O surgimento do precatório judicial advém de uma carta “precatória de vênia”. Um juiz de Direito que dirimia conflito entre um particular e a Câmara Municipal, elaborou esta carta visando à permissão do presidente da Câmara – inicia-se a incorporação do princípio da indisponibilidade dos bens públicos[3] - para retirar o valor da condenação dos cofres públicos. Infelizmente não obteve sucesso - origem da falta de compromisso no cumprimento das decisões judiciais -, mas ainda insatisfeito solicitou ao Governo que ordenasse ao Presidente da Câmara a facilitar a penhora. Para José Otavío de Vianna Vaz, esposado em Antônio Alvares da Silva, “a ‘precatória de vênia’, que, em um primeiro momento, significava a necessidade de licença para se proceder à penhora, passou a significar - para a proteção dos bens públicos – a impossibilidade de penhora, transformando-se, posteriormente, no precatório”.

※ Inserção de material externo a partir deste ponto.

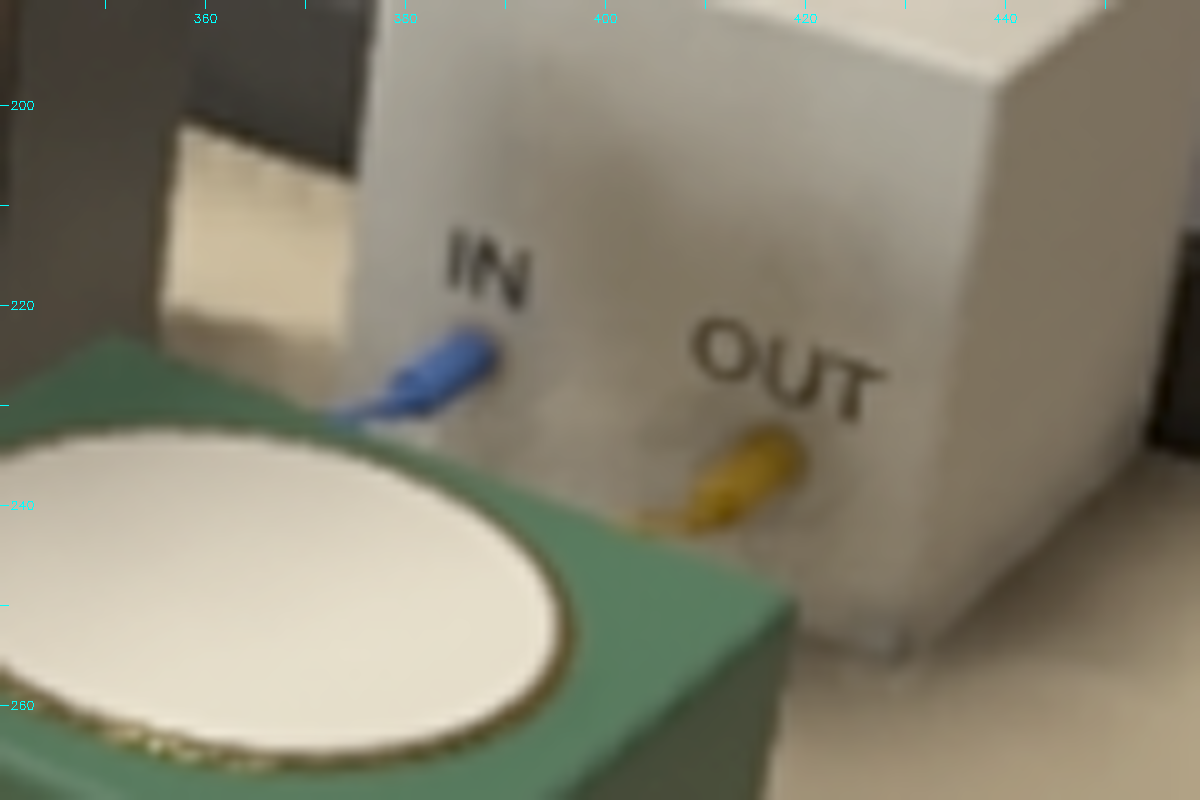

Calote público institucionalizado[4]. Assim tem sido encarado o precatório judicial pelos interessados no assunto, sobretudo pela iminência de aprovação da 3ª moratória do poder público: a PEC 12/2006. O sistema de pagamento de condenações do poder público tem um longo histórico, tendo como marco a sua elevação a nível constitucional com a Constituição Federal de 16 de julho 1934.

A inclusão do instituto nas Constituições de 1934, 1937, 1946, 1967 e, por fim, 1988, possibilitaram sua significativa evolução legal como, por exemplo, a inclusão de verba orçamentária com destinação específica para o pagamento das requisições e a criação da ordem cronológica de apresentação dos precatórios para pagamento. No entanto, o Projeto de Emenda Constitucional 12/06 – vulgo “PEC do calote” - propõe o fim das garantias constitucionais do credor público ao pagamento de suas condenações e, literalmente, o não pagamento dos valores integrais destas. "Um calote ao cidadão e desrespeito às sentenças e à autoridade judicial", assim entende Miguel Cançado, Presidente da OAB – secção Goiás, ser o que este projeto propõe[5].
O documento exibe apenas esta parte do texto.